En déroulant à la veille de l’été les grandes lignes d’un projet de Loi sur le Médicament et la pharmacovigilance, annoncé par plusieurs rapports, à la suite de l’affaire Médiator, Xavier Bertrand répond d’abord à un impératif politique.
Poussé par une majorité de parlementaires et d’experts réputés de gauche et soutenu un peu plus froidement par sa majorité, le leader politique, homme d’action, un temps menacé comme ses prédécesseurs en charge de la politique sanitaire de la France, a mené l’attaque contre l’industrie pharmaceutique, les technocrates et experts de tous bords et… leurs « vilaines » habitudes.
Le rôle lui sied. Il a coupé l’herbe sous le pied de l’opposition. Il montre que l’État volontariste peut se réformer et que le sarkozysme qu’il incarne n’est pas totalement lié aux intérêts industriels et économiques. En professionnel du risque, il considère que les questions de sécurité et de précaution relèvent des États plus que de l’Europe. À la veille des élections présidentielles, le soutien affiché aux malades, la condamnation de « technocrates irresponsables » donne de bons arguments électoraux au président-candidat qui fut, un temps, lié à Jacques Servier par qui le scandale est arrivé.

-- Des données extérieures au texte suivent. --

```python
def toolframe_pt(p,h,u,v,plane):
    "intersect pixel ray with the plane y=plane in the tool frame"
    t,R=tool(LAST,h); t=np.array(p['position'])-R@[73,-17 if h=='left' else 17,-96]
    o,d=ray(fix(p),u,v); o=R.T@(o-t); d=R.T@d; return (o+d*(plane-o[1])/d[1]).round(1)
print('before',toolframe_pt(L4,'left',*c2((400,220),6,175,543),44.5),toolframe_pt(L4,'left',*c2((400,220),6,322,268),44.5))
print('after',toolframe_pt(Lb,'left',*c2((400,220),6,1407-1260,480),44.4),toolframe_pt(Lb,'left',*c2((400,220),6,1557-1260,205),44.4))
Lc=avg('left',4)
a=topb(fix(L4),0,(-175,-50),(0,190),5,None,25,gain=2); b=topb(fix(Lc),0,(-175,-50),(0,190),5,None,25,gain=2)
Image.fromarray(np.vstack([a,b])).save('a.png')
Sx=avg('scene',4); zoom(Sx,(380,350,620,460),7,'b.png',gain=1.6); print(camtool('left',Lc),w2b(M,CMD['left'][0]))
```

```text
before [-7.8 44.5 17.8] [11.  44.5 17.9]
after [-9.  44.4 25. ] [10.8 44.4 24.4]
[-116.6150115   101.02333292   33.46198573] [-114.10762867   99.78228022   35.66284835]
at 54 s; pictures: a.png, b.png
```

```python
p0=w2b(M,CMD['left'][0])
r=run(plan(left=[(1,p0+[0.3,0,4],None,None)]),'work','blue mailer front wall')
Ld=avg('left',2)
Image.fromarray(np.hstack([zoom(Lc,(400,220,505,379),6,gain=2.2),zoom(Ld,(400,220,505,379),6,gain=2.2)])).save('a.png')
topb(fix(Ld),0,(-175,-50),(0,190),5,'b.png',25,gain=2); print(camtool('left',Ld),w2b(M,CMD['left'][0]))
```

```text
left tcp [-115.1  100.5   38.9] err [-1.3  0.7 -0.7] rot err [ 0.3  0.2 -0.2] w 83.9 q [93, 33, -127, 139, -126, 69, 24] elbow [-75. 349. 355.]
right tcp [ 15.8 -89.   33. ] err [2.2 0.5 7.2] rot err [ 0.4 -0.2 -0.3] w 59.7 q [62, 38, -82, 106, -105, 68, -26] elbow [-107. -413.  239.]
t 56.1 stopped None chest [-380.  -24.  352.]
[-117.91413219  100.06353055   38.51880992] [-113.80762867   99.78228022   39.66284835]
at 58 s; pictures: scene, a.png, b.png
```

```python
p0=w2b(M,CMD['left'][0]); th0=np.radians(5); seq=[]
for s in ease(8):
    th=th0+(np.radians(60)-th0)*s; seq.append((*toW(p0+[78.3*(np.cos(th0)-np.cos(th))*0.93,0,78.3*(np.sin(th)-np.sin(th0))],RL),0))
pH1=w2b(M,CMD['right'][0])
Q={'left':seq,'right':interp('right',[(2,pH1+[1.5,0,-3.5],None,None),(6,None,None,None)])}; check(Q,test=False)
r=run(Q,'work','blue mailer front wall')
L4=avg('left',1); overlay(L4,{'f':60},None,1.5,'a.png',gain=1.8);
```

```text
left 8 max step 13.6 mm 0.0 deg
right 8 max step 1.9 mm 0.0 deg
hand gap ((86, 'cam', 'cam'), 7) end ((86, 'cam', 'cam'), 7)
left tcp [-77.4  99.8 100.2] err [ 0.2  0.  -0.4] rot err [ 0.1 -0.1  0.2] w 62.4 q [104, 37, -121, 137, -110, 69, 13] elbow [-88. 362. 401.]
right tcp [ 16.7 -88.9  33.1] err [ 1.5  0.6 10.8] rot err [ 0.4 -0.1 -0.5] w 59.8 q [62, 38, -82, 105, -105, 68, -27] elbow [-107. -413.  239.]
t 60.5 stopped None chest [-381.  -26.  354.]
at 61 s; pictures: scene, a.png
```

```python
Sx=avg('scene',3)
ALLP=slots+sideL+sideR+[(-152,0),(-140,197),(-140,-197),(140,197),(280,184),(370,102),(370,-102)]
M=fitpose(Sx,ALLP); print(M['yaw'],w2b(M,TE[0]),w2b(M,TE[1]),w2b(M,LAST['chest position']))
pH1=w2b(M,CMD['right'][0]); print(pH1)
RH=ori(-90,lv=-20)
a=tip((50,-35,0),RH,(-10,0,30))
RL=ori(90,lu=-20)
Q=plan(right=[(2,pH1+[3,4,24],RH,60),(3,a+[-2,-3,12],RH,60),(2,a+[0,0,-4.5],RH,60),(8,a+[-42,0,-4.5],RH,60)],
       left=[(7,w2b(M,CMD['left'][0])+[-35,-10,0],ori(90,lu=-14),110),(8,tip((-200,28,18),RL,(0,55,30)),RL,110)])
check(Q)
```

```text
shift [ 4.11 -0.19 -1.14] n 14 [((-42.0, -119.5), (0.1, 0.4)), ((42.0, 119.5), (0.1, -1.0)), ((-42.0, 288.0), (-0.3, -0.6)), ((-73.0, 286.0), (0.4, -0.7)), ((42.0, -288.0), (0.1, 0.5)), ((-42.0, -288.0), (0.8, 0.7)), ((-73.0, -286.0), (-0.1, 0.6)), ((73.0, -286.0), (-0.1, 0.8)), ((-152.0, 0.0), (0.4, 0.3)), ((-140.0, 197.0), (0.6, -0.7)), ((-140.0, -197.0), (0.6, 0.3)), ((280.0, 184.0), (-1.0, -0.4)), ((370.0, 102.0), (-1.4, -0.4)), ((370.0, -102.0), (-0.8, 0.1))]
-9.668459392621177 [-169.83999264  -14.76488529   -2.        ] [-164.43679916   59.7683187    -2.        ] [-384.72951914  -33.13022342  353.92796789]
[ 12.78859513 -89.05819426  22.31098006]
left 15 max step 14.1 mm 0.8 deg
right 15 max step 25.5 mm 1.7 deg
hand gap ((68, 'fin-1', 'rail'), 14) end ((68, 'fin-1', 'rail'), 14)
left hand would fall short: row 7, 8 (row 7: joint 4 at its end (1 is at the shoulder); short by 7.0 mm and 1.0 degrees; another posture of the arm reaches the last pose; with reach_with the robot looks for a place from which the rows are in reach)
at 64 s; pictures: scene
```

Mais il serait injuste de ne retenir que cela. Le rapport Couty issu des Assises du médicament, ceux des députés Door-Bapt, puis Debré-Even et bientôt du Sénat, celui de l’IGAS, souvent pertinents, parfois partiaux, demandent des changements de culture et de pratiques chez les professionnels du système de santé. Tous ces élus et inspecteurs prônent plus de police sanitaire, de la vigilance sur les effets des médicaments, une vraie transparence des financements, moins de capital et de business et plus d’intérêt social et sociétal dans la Santé. De ce point de vue, les médecins, pharmaciens, les salariés des industries de santé, les journalistes de la presse médicale ne peuvent qu’y adhérer. Les médicaments inutiles, mal évalués, les mauvaises pratiques professionnelles doivent être abandonnés dans nos systèmes économiques à bout de souffle qui ont à prendre en charge de nouvelles molécules efficaces et hors de prix. Beaucoup a été déjà accompli. Beaucoup reste à faire et aurait dû l’être. Mais, comme toujours, il fallait paradoxalement une crise pour réveiller des consciences endormies et satisfaites d’elles-mêmes. Chacun peut même se saisir de l’Affaire comme d’une opportunité pour améliorer des images de marques mauvaises auprès du grand public, parce que trop liées à des intérêts capitalistiques et pas assez collectifs.
Pour autant, quelques réalités s’imposent et doivent être rappelées pour s’éviter des illusions naïves. D’abord, le progrès médical est « incrémental » c'est-à-dire qu’il s’opère par étapes successives et à tâtons, à force d’épreuves, les succès succédant aux échecs. Les prises de risques consenties sont à la base du progrès scientifique et médical. Il est en médecine fondé sur des ATU*, des essais thérapeutiques et cliniques, des médicaments prescrits « hors AMM ** » quand tout a été essayé… La recherche biomédicale nécessite beaucoup de moyens technologiques et d’argent privé qui complète des fonds publics rares.
Par ailleurs, l’information médicale et la formation scientifique, plus que jamais liées entre elles pour diffuser l’innovation auprès du lit du malade, dépendent plus de grandes revues scientifiques, de magazines et de journaux appartenant à des éditeurs privés, de congrès internationaux que de services publics d’information.
On le sait bien en effet : un État omnipotent soumis aux aléas politiques ne crée pas les conditions économiques du progrès scientifique.
Il y a peu de chance qu’une France « universaliste » convainque sur ces sujets les grandes économies modernes du bien fondé de trop de précaution, de l’usage à l’interventionnisme politique et d’un repli national. Plus grave encore, les majors de l’industrie mondiale, américains, anglais, suisses, Japonais… Accepteront-ils de passer sous les fourches caudines du gouvernement français ? D’autant qu’ils considèrent que l’affaire du Mediator est une « affaire française ». Les difficultés de la politique de santé du président Obama leur doivent beaucoup !
Pour autant, une fois les principes de la réforme annoncés, l’essentiel sera dans l’ajustement des détails et dans l’adhésion des professionnels. L’absence des prescripteurs – les libéraux surtout – dans les débats des Assises du médicament, les humiliations ressenties par certains groupes d’acteurs dont les industriels, mais aussi à l’hôpital, la période de surenchères électorales qui s’ouvre, créent un climat qui réclamera certes de la détermination, mais aussi du doigté.
** Autorisation de mise sur le marché.